Forward, Frey turned and stared aft, suddenly alert to the danger into which they stood. Seeing Drinkwater confidently aware of how close they were going to pass the alarm vessel, he relaxed and made some remark to the hands who looked aft and laughed. But Drinkwater was too tense even to notice. Every muscle he could command was strained with the business of holding Kestrel on her course without deviation, gauging the exact strength of the lateral shift of the racing hull under the influence of the tide, yet making allowances for the quartering sea which created a gentle see-sawing yaw. He could see the hull of the Sunk now and the men lining her rail as the three vessels closed, and at that moment, the first gun was fired. The shot passed across Kestrels deck, right under the boom and out over the port side, to be lost somewhere in the choppy seas on their port beam.
'God's bones!' Drinkwater blasphemed, as the wind of the shot's passing distracted him.
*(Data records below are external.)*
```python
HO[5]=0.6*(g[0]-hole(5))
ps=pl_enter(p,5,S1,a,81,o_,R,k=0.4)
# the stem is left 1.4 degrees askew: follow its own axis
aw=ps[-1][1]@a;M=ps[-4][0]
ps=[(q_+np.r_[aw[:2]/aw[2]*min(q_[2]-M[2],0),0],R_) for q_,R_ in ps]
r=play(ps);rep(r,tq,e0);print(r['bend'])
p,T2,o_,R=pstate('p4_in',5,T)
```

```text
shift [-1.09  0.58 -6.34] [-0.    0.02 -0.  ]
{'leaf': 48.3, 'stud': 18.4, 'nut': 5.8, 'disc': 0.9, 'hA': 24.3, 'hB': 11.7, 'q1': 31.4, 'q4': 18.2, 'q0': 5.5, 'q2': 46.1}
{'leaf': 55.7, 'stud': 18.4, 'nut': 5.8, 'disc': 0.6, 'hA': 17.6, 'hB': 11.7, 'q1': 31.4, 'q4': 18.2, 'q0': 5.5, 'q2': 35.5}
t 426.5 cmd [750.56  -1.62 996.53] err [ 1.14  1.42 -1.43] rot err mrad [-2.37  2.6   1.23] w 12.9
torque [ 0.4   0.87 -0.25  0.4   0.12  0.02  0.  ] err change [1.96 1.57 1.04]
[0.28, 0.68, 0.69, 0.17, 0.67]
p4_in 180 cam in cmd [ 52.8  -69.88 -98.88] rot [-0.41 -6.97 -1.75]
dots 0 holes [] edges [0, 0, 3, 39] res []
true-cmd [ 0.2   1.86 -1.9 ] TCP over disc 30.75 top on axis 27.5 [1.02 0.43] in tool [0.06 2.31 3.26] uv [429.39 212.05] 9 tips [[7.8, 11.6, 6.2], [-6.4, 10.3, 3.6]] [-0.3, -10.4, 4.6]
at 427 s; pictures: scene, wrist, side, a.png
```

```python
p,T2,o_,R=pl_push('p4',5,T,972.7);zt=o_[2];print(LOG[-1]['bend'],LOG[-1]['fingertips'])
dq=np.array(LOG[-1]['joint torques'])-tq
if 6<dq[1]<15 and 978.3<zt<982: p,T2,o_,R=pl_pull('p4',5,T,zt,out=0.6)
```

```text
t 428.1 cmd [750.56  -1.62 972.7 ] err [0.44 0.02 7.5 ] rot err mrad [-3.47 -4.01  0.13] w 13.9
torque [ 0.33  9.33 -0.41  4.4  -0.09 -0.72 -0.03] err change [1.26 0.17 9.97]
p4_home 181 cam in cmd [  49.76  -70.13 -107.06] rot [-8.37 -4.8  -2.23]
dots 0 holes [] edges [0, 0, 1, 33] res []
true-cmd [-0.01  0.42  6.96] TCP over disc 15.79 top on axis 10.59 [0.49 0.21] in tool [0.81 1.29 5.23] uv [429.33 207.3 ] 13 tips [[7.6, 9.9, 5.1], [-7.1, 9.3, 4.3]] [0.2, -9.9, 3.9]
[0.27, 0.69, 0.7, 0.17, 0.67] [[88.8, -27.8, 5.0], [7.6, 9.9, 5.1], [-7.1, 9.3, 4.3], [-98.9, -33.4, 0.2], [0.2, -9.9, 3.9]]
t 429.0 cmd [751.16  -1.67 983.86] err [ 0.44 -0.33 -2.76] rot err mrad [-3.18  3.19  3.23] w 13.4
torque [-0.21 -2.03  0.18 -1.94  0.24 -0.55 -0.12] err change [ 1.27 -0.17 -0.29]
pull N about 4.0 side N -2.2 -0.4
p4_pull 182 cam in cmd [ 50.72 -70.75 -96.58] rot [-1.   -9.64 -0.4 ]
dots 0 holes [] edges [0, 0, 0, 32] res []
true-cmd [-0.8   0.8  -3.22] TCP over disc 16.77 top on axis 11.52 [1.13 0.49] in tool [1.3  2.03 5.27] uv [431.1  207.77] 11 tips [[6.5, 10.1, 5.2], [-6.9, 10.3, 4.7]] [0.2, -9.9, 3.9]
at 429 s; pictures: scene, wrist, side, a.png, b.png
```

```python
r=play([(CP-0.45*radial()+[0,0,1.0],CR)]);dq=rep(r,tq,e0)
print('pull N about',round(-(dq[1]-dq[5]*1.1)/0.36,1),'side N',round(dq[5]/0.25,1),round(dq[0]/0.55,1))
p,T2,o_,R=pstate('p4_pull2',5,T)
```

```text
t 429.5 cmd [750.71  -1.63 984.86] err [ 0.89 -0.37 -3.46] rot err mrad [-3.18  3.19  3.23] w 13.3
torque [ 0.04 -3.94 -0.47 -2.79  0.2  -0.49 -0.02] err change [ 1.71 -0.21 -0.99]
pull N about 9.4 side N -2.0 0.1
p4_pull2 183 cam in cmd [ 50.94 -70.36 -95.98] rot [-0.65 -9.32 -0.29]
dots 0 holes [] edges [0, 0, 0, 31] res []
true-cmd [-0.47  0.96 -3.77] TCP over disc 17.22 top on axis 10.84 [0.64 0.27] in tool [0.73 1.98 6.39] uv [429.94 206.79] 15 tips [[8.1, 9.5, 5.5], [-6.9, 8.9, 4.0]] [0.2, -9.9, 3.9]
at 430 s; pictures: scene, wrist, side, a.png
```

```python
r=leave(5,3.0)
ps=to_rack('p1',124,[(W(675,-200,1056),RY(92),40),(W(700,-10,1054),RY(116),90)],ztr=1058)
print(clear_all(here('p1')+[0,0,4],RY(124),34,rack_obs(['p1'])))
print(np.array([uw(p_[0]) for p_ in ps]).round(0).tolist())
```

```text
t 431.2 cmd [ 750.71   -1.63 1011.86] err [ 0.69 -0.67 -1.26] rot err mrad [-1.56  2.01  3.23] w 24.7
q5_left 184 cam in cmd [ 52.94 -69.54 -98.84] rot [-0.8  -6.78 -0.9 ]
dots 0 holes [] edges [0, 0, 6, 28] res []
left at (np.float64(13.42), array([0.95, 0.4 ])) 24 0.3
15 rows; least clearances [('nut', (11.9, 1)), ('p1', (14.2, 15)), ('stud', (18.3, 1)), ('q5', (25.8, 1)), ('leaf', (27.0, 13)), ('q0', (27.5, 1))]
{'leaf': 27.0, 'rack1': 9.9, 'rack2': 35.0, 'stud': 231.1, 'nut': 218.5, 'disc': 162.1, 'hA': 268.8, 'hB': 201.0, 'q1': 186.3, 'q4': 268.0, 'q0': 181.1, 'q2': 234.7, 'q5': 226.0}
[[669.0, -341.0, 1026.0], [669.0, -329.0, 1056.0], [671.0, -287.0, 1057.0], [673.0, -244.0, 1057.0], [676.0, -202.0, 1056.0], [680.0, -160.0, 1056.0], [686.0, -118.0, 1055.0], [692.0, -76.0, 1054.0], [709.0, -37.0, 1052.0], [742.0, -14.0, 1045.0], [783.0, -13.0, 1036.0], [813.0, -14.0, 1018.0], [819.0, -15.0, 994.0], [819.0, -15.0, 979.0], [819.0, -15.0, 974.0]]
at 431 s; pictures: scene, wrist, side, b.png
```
The next second he was aware of a ragged cheer from the crew of the alarm vessel and the rash of a red hull and slimy green weed along a waterline that passed in a blur as the cutter dashed across the tide and was suddenly under the Sunk's high bow. Then there seemed a number of cries of alarm, of crashes and the thud of another gun, of a great rushing to starboard and more shots, of pistols and the starboard swivels all barking at once in a moment of packed incident in which he took no part, rooted as he was to the heavy tiller. All he saw as they tore past the alarm vessel was the great iron chain of the Sunk stretching down to the anchor in the seabed below them. Then they had run beyond the Sunk's bow and he relaxed, looking round to watch the strength of the tide as it bore them sideways and as the apparent motion made the alarm vessel seem to cross their own stern. He looked round for their nearer pursuer. She had been unable to pass up-tide of the alarm vessel and had been compelled to haul her wind and duck under the Sunk's stern. In doing so she had passed so close that she had exposed herself to one of the alarm vessel's carronades, mounted as a warning gun but loaded with an extempore charge of debris. The discharge of old nails and broken glass tore through the lugger's straining foresail as she bore up too much. As a consequence, her stern brushed the alarm vessel's hull and her mizen snagged it Her after rigging was torn away, dragging the whole mizen, mast, sail and yard with it. As she broke away from the Sunk, the lugger left white canvas fluttering from the stem of the alarm vessel and with it her tricoloured ensign. Of the second lugger, all that could be seen was the peak of her sails to the south-east as she reached across the wind, anxiously watching the fate of her consort.